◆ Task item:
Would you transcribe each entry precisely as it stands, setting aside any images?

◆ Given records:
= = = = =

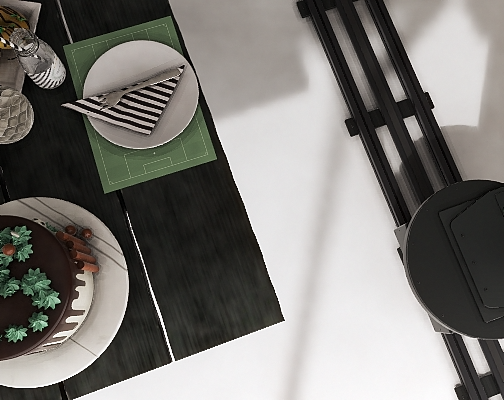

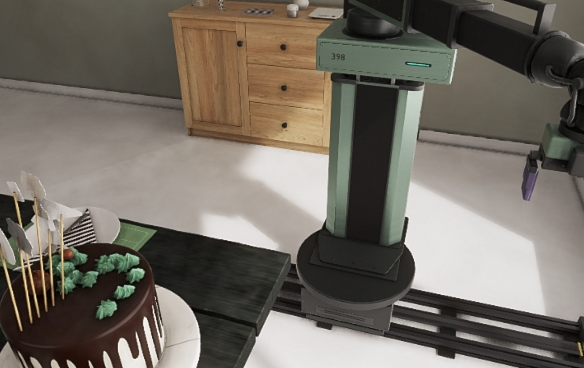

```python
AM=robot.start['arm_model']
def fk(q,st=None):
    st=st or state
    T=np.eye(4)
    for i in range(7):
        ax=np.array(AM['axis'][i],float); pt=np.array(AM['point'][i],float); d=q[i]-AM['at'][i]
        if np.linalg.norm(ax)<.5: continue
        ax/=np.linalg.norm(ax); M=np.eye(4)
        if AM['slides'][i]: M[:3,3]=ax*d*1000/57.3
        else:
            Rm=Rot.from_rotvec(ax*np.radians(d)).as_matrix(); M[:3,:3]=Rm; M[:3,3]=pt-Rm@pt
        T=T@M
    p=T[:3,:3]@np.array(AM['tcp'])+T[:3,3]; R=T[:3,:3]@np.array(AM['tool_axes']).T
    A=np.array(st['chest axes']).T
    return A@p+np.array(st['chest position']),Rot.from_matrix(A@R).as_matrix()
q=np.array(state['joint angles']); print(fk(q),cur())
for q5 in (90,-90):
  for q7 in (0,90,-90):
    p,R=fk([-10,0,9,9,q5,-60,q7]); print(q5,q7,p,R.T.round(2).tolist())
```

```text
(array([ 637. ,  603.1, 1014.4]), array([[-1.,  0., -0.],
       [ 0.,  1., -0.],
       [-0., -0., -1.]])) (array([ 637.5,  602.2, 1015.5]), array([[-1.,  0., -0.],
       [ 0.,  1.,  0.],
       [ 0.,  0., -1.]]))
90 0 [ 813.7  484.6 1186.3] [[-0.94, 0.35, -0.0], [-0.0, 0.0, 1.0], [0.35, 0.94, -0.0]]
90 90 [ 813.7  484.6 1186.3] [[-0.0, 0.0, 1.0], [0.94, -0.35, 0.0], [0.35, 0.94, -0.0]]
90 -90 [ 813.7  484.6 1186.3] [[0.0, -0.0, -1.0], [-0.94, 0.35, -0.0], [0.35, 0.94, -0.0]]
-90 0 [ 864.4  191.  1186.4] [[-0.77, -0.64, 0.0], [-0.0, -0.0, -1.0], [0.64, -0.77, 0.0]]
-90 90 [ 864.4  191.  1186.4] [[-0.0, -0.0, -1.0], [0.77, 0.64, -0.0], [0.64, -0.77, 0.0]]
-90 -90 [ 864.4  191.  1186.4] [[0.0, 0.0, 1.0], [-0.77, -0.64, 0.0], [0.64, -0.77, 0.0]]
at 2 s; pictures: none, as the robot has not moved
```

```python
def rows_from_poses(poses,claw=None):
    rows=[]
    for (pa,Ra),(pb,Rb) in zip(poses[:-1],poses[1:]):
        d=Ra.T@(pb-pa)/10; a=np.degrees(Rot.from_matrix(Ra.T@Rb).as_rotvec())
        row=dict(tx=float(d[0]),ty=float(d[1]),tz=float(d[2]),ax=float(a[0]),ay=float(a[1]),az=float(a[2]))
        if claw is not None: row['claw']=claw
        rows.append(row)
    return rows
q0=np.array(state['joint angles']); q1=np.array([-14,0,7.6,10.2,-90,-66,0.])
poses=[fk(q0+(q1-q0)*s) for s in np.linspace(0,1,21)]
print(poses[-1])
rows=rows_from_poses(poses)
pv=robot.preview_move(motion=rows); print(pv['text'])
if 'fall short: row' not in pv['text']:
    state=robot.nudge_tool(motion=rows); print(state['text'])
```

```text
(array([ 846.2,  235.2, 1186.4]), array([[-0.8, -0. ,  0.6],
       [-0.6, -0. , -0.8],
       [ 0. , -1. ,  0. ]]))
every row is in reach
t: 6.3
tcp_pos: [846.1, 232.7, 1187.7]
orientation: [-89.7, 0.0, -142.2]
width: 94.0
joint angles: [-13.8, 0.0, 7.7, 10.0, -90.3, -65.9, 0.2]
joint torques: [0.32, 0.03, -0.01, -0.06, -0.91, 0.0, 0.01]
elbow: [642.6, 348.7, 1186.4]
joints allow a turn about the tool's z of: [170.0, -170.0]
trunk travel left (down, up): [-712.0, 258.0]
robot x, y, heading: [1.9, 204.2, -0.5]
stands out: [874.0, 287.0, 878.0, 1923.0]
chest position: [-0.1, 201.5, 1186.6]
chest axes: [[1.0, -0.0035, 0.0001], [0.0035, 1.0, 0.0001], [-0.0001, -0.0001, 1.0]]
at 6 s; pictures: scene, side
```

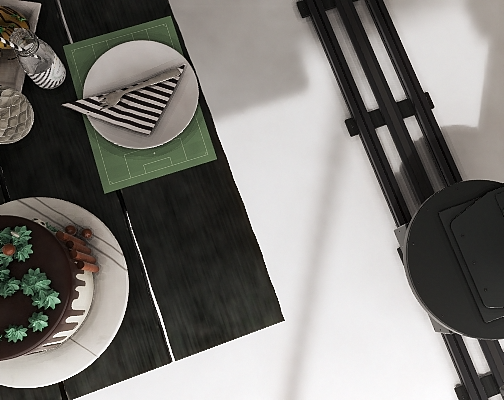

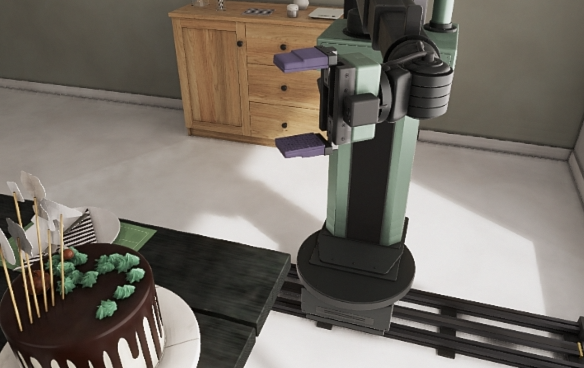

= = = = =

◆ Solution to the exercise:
```python
AM=robot.start['arm_model']
def fk(q,st=None):
    st=st or state
    T=np.eye(4)
    for i in range(7):
        ax=np.array(AM['axis'][i],float); pt=np.array(AM['point'][i],float); d=q[i]-AM['at'][i]
        if np.linalg.norm(ax)<.5: continue
        ax/=np.linalg.norm(ax); M=np.eye(4)
        if AM['slides'][i]: M[:3,3]=ax*d*1000/57.3
        else:
            Rm=Rot.from_rotvec(ax*np.radians(d)).as_matrix(); M[:3,:3]=Rm; M[:3,3]=pt-Rm@pt
        T=T@M
    p=T[:3,:3]@np.array(AM['tcp'])+T[:3,3]; R=T[:3,:3]@np.array(AM['tool_axes']).T
    A=np.array(st['chest axes']).T
    return A@p+np.array(st['chest position']),Rot.from_matrix(A@R).as_matrix()
q=np.array(state['joint angles']); print(fk(q),cur())
for q5 in (90,-90):
  for q7 in (0,90,-90):
    p,R=fk([-10,0,9,9,q5,-60,q7]); print(q5,q7,p,R.T.round(2).tolist())
```

```text
(array([ 637. ,  603.1, 1014.4]), array([[-1.,  0., -0.],
       [ 0.,  1., -0.],
       [-0., -0., -1.]])) (array([ 637.5,  602.2, 1015.5]), array([[-1.,  0., -0.],
       [ 0.,  1.,  0.],
       [ 0.,  0., -1.]]))
90 0 [ 813.7  484.6 1186.3] [[-0.94, 0.35, -0.0], [-0.0, 0.0, 1.0], [0.35, 0.94, -0.0]]
90 90 [ 813.7  484.6 1186.3] [[-0.0, 0.0, 1.0], [0.94, -0.35, 0.0], [0.35, 0.94, -0.0]]
90 -90 [ 813.7  484.6 1186.3] [[0.0, -0.0, -1.0], [-0.94, 0.35, -0.0], [0.35, 0.94, -0.0]]
-90 0 [ 864.4  191.  1186.4] [[-0.77, -0.64, 0.0], [-0.0, -0.0, -1.0], [0.64, -0.77, 0.0]]
-90 90 [ 864.4  191.  1186.4] [[-0.0, -0.0, -1.0], [0.77, 0.64, -0.0], [0.64, -0.77, 0.0]]
-90 -90 [ 864.4  191.  1186.4] [[0.0, 0.0, 1.0], [-0.77, -0.64, 0.0], [0.64, -0.77, 0.0]]
at 2 s; pictures: none, as the robot has not moved
```

```python
def rows_from_poses(poses,claw=None):
    rows=[]
    for (pa,Ra),(pb,Rb) in zip(poses[:-1],poses[1:]):
        d=Ra.T@(pb-pa)/10; a=np.degrees(Rot.from_matrix(Ra.T@Rb).as_rotvec())
        row=dict(tx=float(d[0]),ty=float(d[1]),tz=float(d[2]),ax=float(a[0]),ay=float(a[1]),az=float(a[2]))
        if claw is not None: row['claw']=claw
        rows.append(row)
    return rows
q0=np.array(state['joint angles']); q1=np.array([-14,0,7.6,10.2,-90,-66,0.])
poses=[fk(q0+(q1-q0)*s) for s in np.linspace(0,1,21)]
print(poses[-1])
rows=rows_from_poses(poses)
pv=robot.preview_move(motion=rows); print(pv['text'])
if 'fall short: row' not in pv['text']:
    state=robot.nudge_tool(motion=rows); print(state['text'])
```

```text
(array([ 846.2,  235.2, 1186.4]), array([[-0.8, -0. ,  0.6],
       [-0.6, -0. , -0.8],
       [ 0. , -1. ,  0. ]]))
every row is in reach
t: 6.3
tcp_pos: [846.1, 232.7, 1187.7]
orientation: [-89.7, 0.0, -142.2]
width: 94.0
joint angles: [-13.8, 0.0, 7.7, 10.0, -90.3, -65.9, 0.2]
joint torques: [0.32, 0.03, -0.01, -0.06, -0.91, 0.0, 0.01]
elbow: [642.6, 348.7, 1186.4]
joints allow a turn about the tool's z of: [170.0, -170.0]
trunk travel left (down, up): [-712.0, 258.0]
robot x, y, heading: [1.9, 204.2, -0.5]
stands out: [874.0, 287.0, 878.0, 1923.0]
chest position: [-0.1, 201.5, 1186.6]
chest axes: [[1.0, -0.0035, 0.0001], [0.0035, 1.0, 0.0001], [-0.0001, -0.0001, 1.0]]
at 6 s; pictures: scene, side
```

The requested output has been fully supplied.